All we need to do is repeat the step of aggregating the data, but this time multiply each color area by the population of the country in question.

In[19]:= weightedColorArea[country_] := {1, CountryData[country, "Population"]}*# & /@ colorArea[country];

In[20]:= wholeWorldFlagColorsWeighted = combineColorAreas[weightedColorArea /@ CountryData[]]; colorLabeledChart[wholeWorldFlagColorsWeighted]

So now we know all about the popularity of individual colors, but I feel a new question coming on. If we average out the colors, do we see a trend across the map?

Let’s start by creating an average color out of a flag. Just take the mean of all the pixels.

In[22]:= averageFlagColor[country_] := averageFlagColor[country] = Mean[Flatten[ImageData[CountryData[country, "Flag"]], 1] /. {r_, g_, b_, a_} -> {r, g, b}]

Then inspect the result.

In[23]:= Graphics[{RGBColor[averageFlagColor[#]],CountryData[#,"FullPolygon"]}&/@CountryData[]]

The uneven contrasting patchwork is a little surprising. After a little thought, I have a hypothesis: the historical point of flags was to tell your side from your enemy’s in battle, and the enemy was most often your neighbor. The hypothesis would assert that substantial local variance is deliberate. Can we confirm that? Oh no, another question! How to resolve this one? Well, what if we consider the color difference between the averaged flag and the averaged flag of a neighboring country?

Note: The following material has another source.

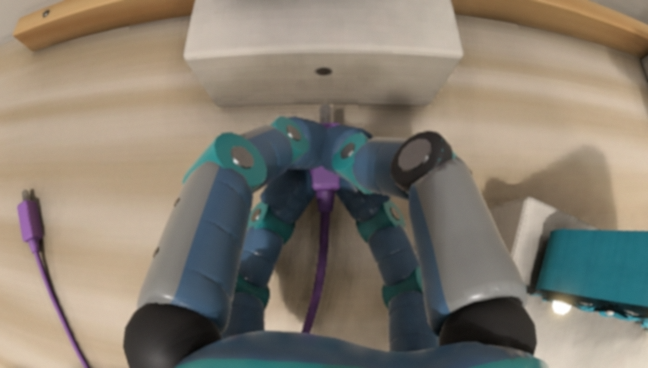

If I am right, the value will be higher than the difference between that flag and a non-neighboring country.

Of course, we need to average this over all the neighbors and all the non-neighbors to see if there is a general bias.

In[24]:= averageColorDifference[country_, others_] := Mean[Norm[averageFlagColor[#] - averageFlagColor[country]] & /@ others];

In[25]:= flagDifferencesLocalDistant[country_] := Block[{neighbors = Intersection[CountryData[country, "BorderingCountries"], CountryData[]]}, {averageColorDifference[country, neighbors], averageColorDifference[country, Complement[CountryData[], neighbors]]}];

Let’s test.

In[26]:= flagDifferencesLocalDistant["Belgium"]

This claims that the average difference in color of the averaged Belgian flag and its neighbors France, Germany, Luxembourg, and the Netherlands is 0.45 by my color metric. Slightly less than the 0.46 difference between Belgium and the rest of the world, making my theory wrong. Perhaps the Belgians are particularly peaceful! Let’s finish by running it for the entire world (excluding island nations that have no neighbors) and taking the average.

In[27]:= Mean[DeleteCases[flagDifferencesLocalDistant /@ CountryData[], {_Mean, _}]]

My theory of warring nations is significantly wrong. There is 10% less average color difference between neighbors. Perhaps my eyes are just too good at seeing color differences?

To get a smoother image, let’s apply a topological moving average. Each color is averaged with its immediate neighbors. However, I think the trends that we see are more influenced by a few well-connected countries with strong colors exerting undue influence on the moving average.

In[28]:= Graphics[{RGBColor@ Mean[Flatten[Map[Function[{arg}, ImageData[CountryData[arg, "Flag"]]], Append[Intersection[CountryData[#, "BorderingCountries"], CountryData[]], #]], 2] /. {r_, g_, b_, a_} -> {r, g, b}], CountryData[#, "FullPolygon"]} & /@ CountryData[]]

Probably better would be to use a moving average based on distance rather than shared borders. But by now there are lots of questions in my mind… is there a pattern to order of colors, number of colors, or orientation of patterns?

Of course Mathematica can provide the answers, but I’ve decided to stop here as it would also, no doubt, provoke even more questions.